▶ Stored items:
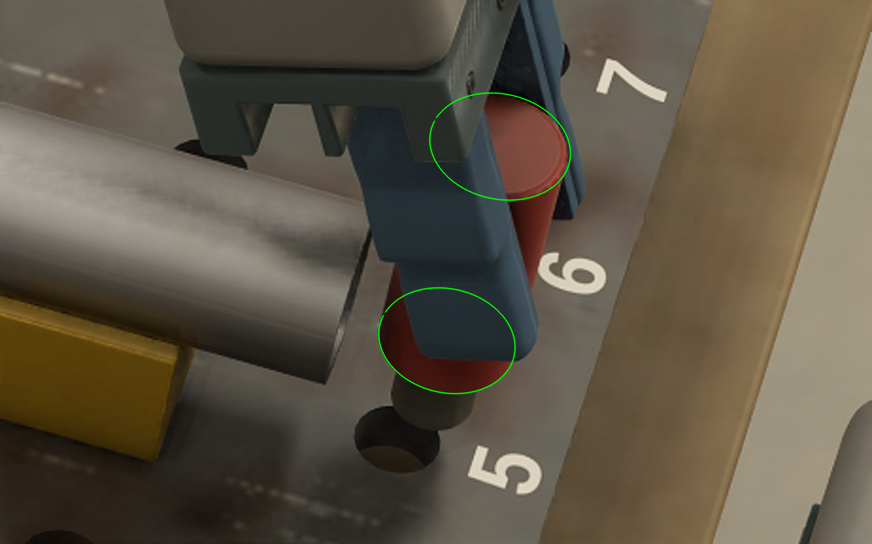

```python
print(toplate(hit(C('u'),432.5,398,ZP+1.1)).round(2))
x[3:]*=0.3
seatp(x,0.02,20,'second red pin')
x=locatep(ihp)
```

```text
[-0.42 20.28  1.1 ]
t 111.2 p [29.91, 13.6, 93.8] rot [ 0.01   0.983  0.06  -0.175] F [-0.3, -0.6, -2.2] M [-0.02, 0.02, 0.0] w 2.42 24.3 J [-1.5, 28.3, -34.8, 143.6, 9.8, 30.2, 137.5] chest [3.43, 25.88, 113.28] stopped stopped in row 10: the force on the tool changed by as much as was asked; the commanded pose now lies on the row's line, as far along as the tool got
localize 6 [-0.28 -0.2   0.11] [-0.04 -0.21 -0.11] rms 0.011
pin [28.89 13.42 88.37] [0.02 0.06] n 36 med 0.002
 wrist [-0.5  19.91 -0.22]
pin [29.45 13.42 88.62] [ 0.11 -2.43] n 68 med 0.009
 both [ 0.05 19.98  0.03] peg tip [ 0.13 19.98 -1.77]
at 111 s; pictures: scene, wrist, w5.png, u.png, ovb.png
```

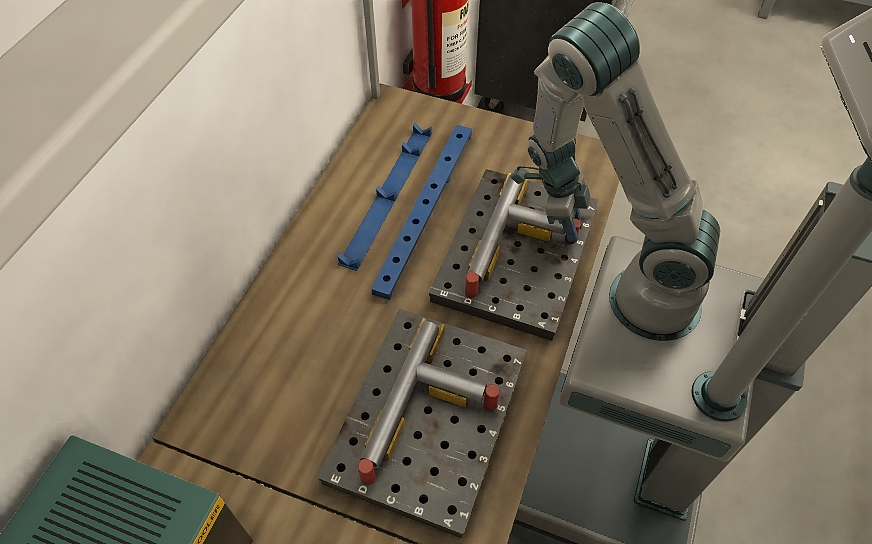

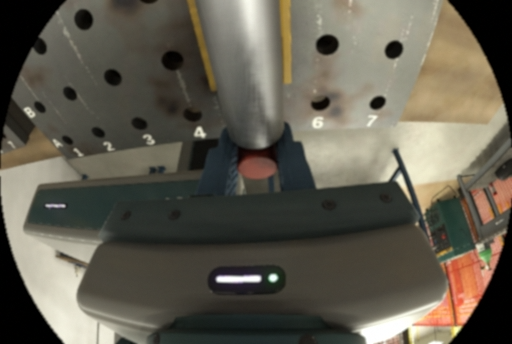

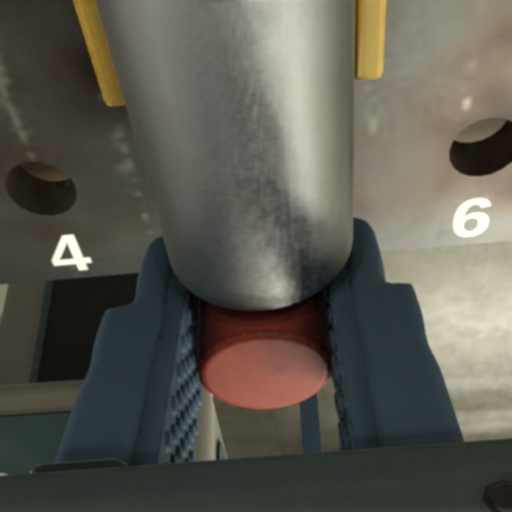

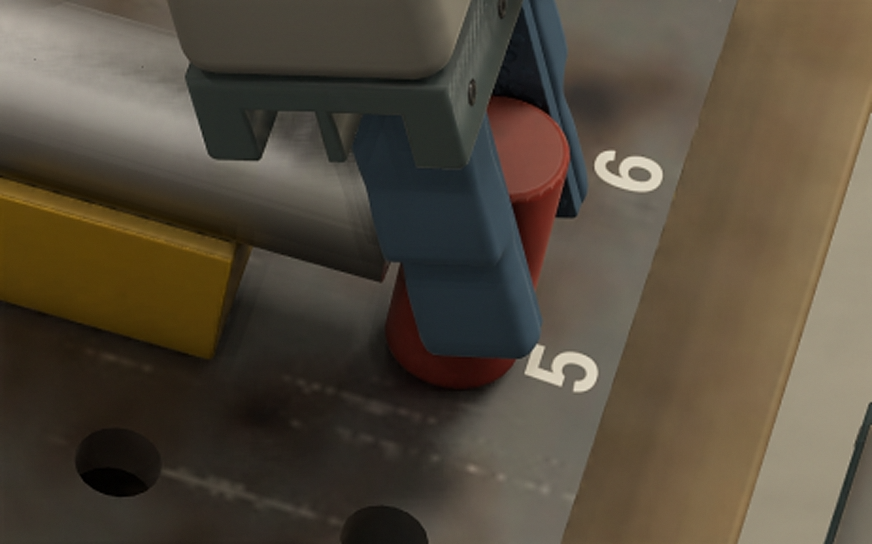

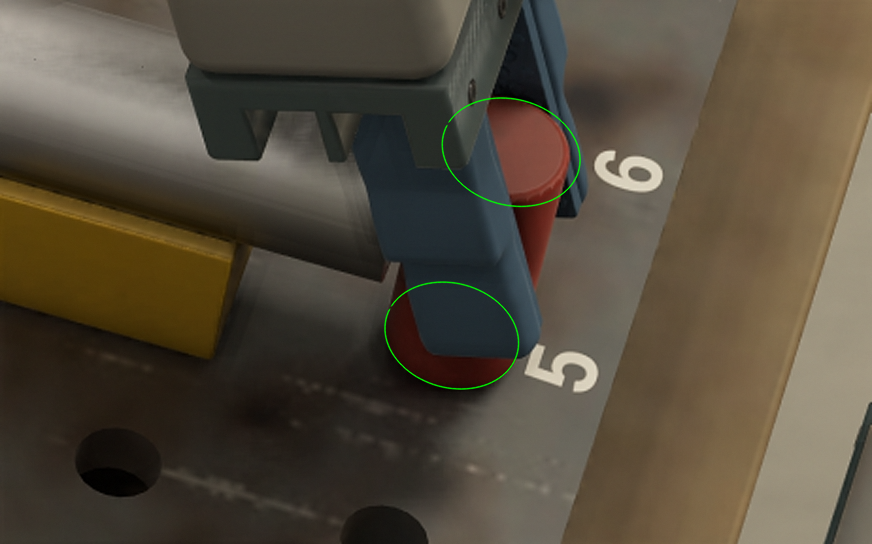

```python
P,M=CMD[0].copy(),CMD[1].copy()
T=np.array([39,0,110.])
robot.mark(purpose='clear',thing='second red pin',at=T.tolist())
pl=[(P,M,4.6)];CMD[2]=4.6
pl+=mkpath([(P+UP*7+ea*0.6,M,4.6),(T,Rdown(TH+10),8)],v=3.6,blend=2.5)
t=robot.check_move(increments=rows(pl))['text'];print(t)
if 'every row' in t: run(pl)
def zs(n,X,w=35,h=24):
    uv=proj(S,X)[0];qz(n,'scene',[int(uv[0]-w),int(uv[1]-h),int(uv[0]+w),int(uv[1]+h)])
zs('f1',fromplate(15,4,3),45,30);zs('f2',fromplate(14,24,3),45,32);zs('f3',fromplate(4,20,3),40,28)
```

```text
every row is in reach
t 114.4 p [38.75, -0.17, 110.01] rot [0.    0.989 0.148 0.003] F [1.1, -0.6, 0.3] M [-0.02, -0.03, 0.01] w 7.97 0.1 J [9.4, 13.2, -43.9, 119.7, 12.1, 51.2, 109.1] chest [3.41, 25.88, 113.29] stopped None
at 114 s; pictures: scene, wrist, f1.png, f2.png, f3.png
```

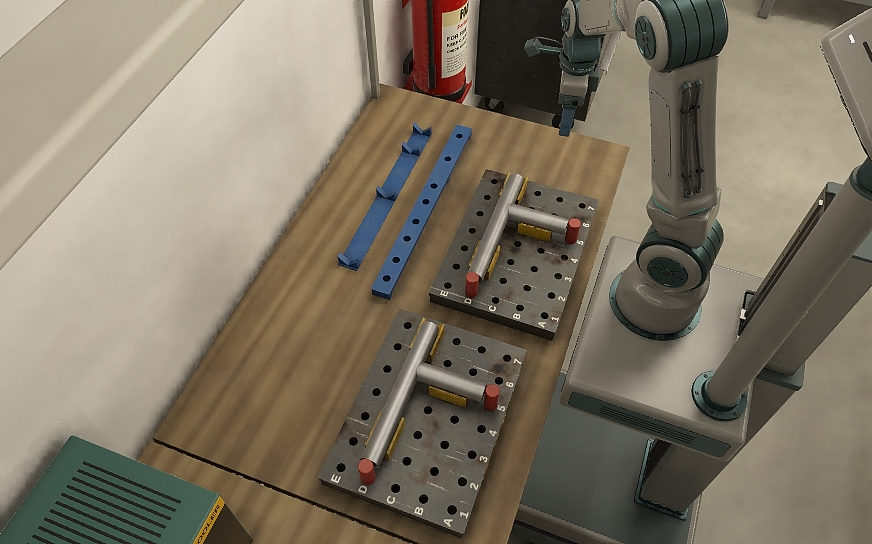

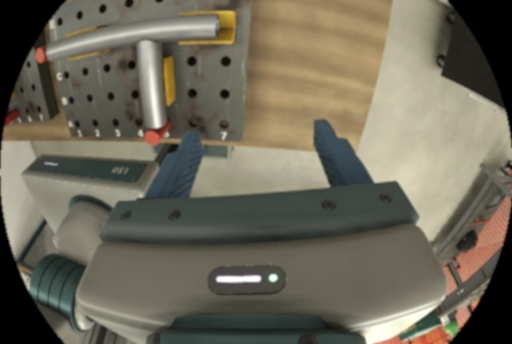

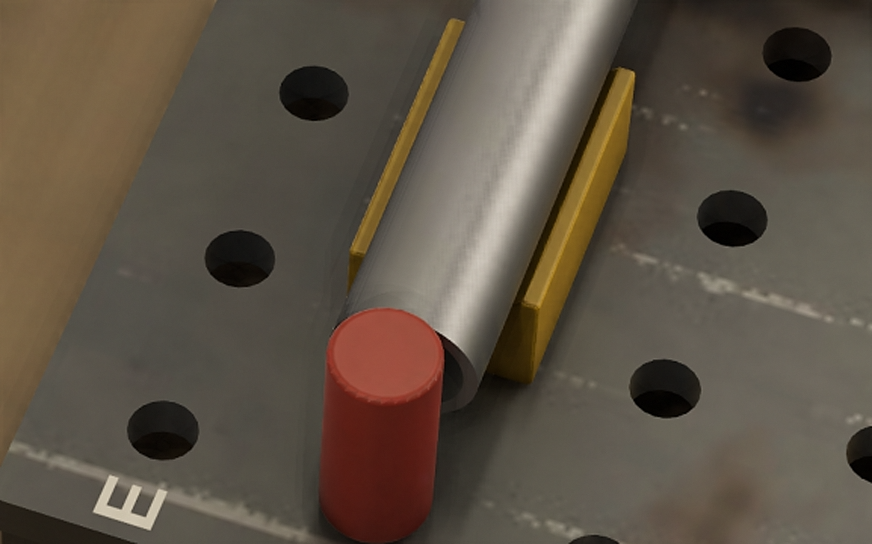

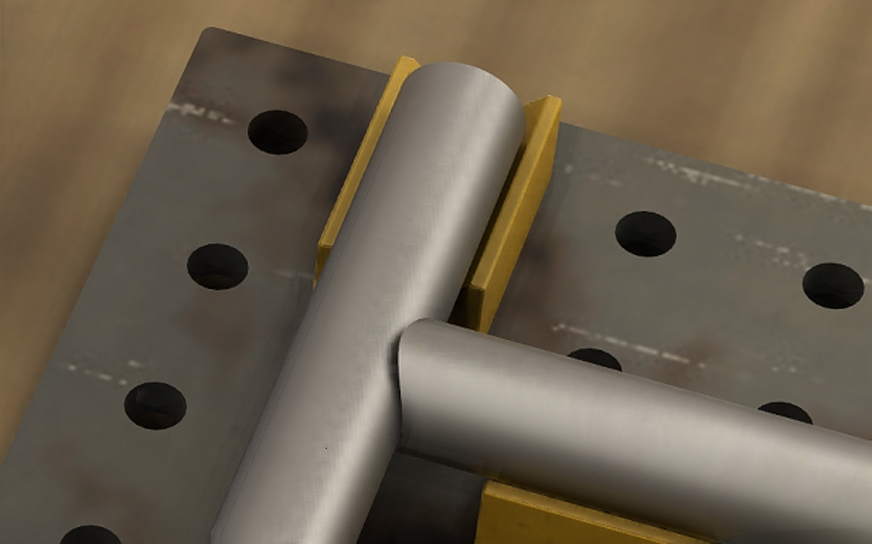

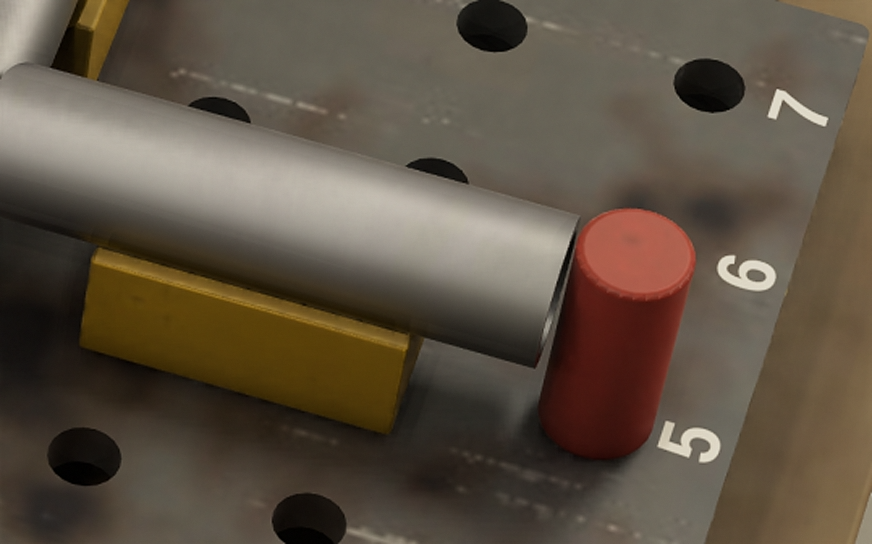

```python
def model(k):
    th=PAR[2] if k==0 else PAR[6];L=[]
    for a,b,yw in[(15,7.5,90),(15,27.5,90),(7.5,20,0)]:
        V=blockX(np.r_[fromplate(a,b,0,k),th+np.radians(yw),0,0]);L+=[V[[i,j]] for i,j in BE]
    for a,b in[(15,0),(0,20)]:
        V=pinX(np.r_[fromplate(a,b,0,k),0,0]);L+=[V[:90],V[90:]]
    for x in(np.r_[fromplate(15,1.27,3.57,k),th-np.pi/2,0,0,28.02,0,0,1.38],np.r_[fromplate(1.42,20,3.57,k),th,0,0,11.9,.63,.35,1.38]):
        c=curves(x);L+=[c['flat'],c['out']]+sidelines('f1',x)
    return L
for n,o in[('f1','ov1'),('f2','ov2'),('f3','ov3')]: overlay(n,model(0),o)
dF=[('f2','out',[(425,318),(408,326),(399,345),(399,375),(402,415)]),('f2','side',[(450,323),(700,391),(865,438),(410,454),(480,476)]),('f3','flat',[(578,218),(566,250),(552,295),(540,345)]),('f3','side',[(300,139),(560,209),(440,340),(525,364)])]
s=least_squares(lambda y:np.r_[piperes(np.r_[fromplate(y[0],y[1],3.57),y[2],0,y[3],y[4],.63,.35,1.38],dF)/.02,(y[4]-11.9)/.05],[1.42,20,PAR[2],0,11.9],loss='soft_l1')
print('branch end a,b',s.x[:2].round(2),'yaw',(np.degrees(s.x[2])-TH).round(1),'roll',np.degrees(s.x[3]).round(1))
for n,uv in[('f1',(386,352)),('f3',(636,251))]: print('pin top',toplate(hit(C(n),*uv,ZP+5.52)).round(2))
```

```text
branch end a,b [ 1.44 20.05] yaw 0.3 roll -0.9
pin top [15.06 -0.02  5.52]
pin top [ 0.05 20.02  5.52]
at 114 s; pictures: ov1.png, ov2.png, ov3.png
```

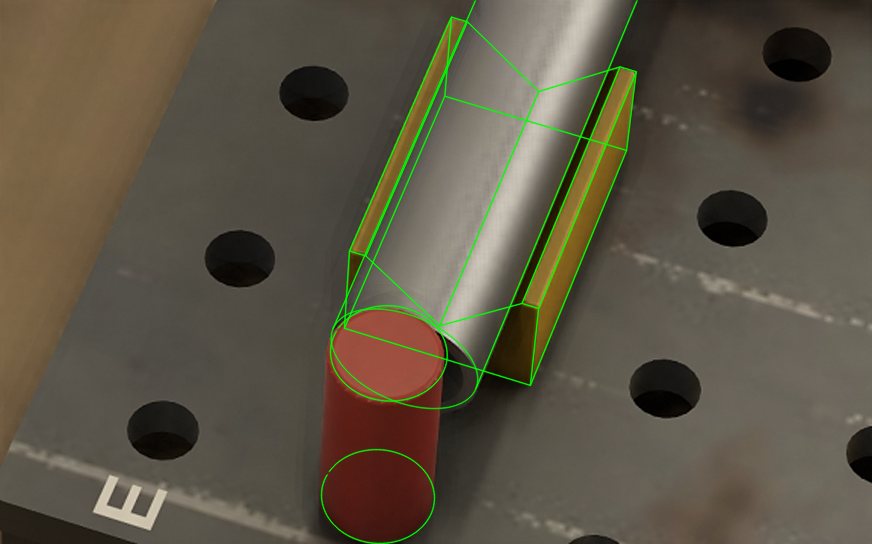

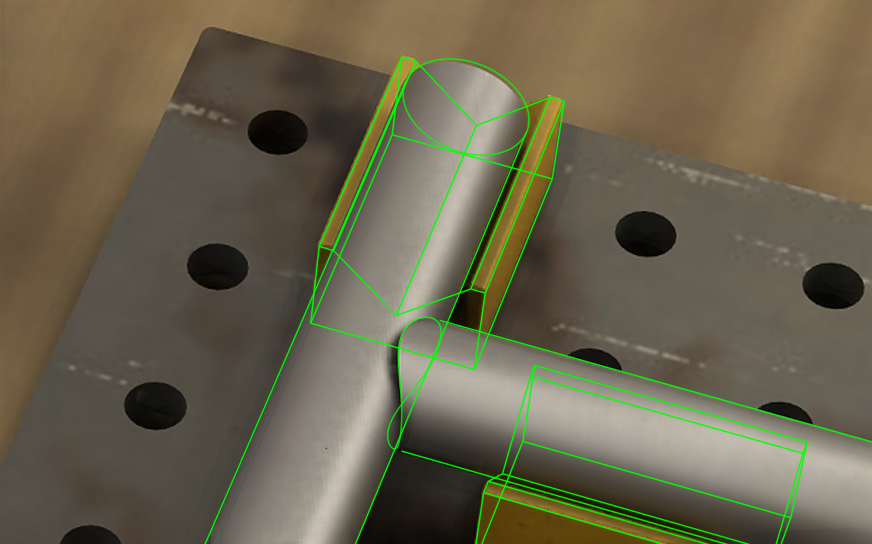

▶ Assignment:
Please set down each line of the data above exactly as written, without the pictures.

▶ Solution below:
```python
print(toplate(hit(C('u'),432.5,398,ZP+1.1)).round(2))
x[3:]*=0.3
seatp(x,0.02,20,'second red pin')
x=locatep(ihp)
```

```text
[-0.42 20.28  1.1 ]
t 111.2 p [29.91, 13.6, 93.8] rot [ 0.01   0.983  0.06  -0.175] F [-0.3, -0.6, -2.2] M [-0.02, 0.02, 0.0] w 2.42 24.3 J [-1.5, 28.3, -34.8, 143.6, 9.8, 30.2, 137.5] chest [3.43, 25.88, 113.28] stopped stopped in row 10: the force on the tool changed by as much as was asked; the commanded pose now lies on the row's line, as far along as the tool got
localize 6 [-0.28 -0.2   0.11] [-0.04 -0.21 -0.11] rms 0.011
pin [28.89 13.42 88.37] [0.02 0.06] n 36 med 0.002
 wrist [-0.5  19.91 -0.22]
pin [29.45 13.42 88.62] [ 0.11 -2.43] n 68 med 0.009
 both [ 0.05 19.98  0.03] peg tip [ 0.13 19.98 -1.77]
at 111 s; pictures: scene, wrist, w5.png, u.png, ovb.png
```






```python
P,M=CMD[0].copy(),CMD[1].copy()
T=np.array([39,0,110.])
robot.mark(purpose='clear',thing='second red pin',at=T.tolist())
pl=[(P,M,4.6)];CMD[2]=4.6
pl+=mkpath([(P+UP*7+ea*0.6,M,4.6),(T,Rdown(TH+10),8)],v=3.6,blend=2.5)
t=robot.check_move(increments=rows(pl))['text'];print(t)
if 'every row' in t: run(pl)
def zs(n,X,w=35,h=24):
    uv=proj(S,X)[0];qz(n,'scene',[int(uv[0]-w),int(uv[1]-h),int(uv[0]+w),int(uv[1]+h)])
zs('f1',fromplate(15,4,3),45,30);zs('f2',fromplate(14,24,3),45,32);zs('f3',fromplate(4,20,3),40,28)
```

```text
every row is in reach
t 114.4 p [38.75, -0.17, 110.01] rot [0.    0.989 0.148 0.003] F [1.1, -0.6, 0.3] M [-0.02, -0.03, 0.01] w 7.97 0.1 J [9.4, 13.2, -43.9, 119.7, 12.1, 51.2, 109.1] chest [3.41, 25.88, 113.29] stopped None
at 114 s; pictures: scene, wrist, f1.png, f2.png, f3.png
```






```python
def model(k):
    th=PAR[2] if k==0 else PAR[6];L=[]
    for a,b,yw in[(15,7.5,90),(15,27.5,90),(7.5,20,0)]:
        V=blockX(np.r_[fromplate(a,b,0,k),th+np.radians(yw),0,0]);L+=[V[[i,j]] for i,j in BE]
    for a,b in[(15,0),(0,20)]:
        V=pinX(np.r_[fromplate(a,b,0,k),0,0]);L+=[V[:90],V[90:]]
    for x in(np.r_[fromplate(15,1.27,3.57,k),th-np.pi/2,0,0,28.02,0,0,1.38],np.r_[fromplate(1.42,20,3.57,k),th,0,0,11.9,.63,.35,1.38]):
        c=curves(x);L+=[c['flat'],c['out']]+sidelines('f1',x)
    return L
for n,o in[('f1','ov1'),('f2','ov2'),('f3','ov3')]: overlay(n,model(0),o)
dF=[('f2','out',[(425,318),(408,326),(399,345),(399,375),(402,415)]),('f2','side',[(450,323),(700,391),(865,438),(410,454),(480,476)]),('f3','flat',[(578,218),(566,250),(552,295),(540,345)]),('f3','side',[(300,139),(560,209),(440,340),(525,364)])]
s=least_squares(lambda y:np.r_[piperes(np.r_[fromplate(y[0],y[1],3.57),y[2],0,y[3],y[4],.63,.35,1.38],dF)/.02,(y[4]-11.9)/.05],[1.42,20,PAR[2],0,11.9],loss='soft_l1')
print('branch end a,b',s.x[:2].round(2),'yaw',(np.degrees(s.x[2])-TH).round(1),'roll',np.degrees(s.x[3]).round(1))
for n,uv in[('f1',(386,352)),('f3',(636,251))]: print('pin top',toplate(hit(C(n),*uv,ZP+5.52)).round(2))
```

```text
branch end a,b [ 1.44 20.05] yaw 0.3 roll -0.9
pin top [15.06 -0.02  5.52]
pin top [ 0.05 20.02  5.52]
at 114 s; pictures: ov1.png, ov2.png, ov3.png
```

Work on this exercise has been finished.